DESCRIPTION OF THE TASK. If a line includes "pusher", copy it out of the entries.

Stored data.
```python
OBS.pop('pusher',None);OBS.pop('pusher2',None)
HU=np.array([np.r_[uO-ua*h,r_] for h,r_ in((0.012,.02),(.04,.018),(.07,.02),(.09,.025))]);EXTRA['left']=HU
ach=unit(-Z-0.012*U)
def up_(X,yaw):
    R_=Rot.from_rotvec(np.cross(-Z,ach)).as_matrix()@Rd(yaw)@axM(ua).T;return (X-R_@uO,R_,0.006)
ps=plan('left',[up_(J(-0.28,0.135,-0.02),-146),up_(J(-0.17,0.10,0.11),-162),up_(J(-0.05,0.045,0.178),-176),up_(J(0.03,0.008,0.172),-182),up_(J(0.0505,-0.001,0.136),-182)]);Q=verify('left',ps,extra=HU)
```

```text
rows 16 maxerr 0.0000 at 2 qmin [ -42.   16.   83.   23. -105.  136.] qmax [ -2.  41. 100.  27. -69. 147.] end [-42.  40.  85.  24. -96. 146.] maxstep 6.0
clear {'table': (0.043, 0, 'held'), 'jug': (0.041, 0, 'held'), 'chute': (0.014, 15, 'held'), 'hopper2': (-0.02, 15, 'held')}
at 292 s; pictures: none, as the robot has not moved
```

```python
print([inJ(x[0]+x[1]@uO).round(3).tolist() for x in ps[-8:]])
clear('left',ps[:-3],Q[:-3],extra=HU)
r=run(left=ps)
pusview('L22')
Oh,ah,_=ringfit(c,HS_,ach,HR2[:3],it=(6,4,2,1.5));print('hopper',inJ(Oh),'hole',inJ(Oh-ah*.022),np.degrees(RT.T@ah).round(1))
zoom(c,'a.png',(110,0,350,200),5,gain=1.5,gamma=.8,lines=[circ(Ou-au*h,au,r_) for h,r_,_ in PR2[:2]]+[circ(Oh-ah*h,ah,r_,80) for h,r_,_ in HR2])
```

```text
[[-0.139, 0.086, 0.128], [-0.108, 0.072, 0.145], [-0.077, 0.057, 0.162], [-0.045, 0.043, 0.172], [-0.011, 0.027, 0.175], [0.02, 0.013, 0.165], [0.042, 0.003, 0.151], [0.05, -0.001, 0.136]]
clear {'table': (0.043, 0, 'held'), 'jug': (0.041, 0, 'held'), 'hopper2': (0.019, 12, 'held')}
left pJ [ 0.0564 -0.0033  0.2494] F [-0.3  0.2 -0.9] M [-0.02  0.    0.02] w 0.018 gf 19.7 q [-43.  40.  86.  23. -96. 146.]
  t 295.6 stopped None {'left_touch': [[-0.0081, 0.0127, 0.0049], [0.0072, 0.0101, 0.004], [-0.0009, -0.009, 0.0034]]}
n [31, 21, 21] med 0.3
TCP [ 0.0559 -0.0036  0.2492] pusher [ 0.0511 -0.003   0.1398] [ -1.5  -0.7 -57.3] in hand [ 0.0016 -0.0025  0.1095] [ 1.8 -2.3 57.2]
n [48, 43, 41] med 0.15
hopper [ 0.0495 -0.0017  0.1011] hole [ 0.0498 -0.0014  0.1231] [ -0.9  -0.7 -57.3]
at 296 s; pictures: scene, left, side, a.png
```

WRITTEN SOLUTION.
OBS.pop('pusher',None);OBS.pop('pusher2',None)
TCP [ 0.0559 -0.0036  0.2492] pusher [ 0.0511 -0.003   0.1398] [ -1.5  -0.7 -57.3] in hand [ 0.0016 -0.0025  0.1095] [ 1.8 -2.3 57.2]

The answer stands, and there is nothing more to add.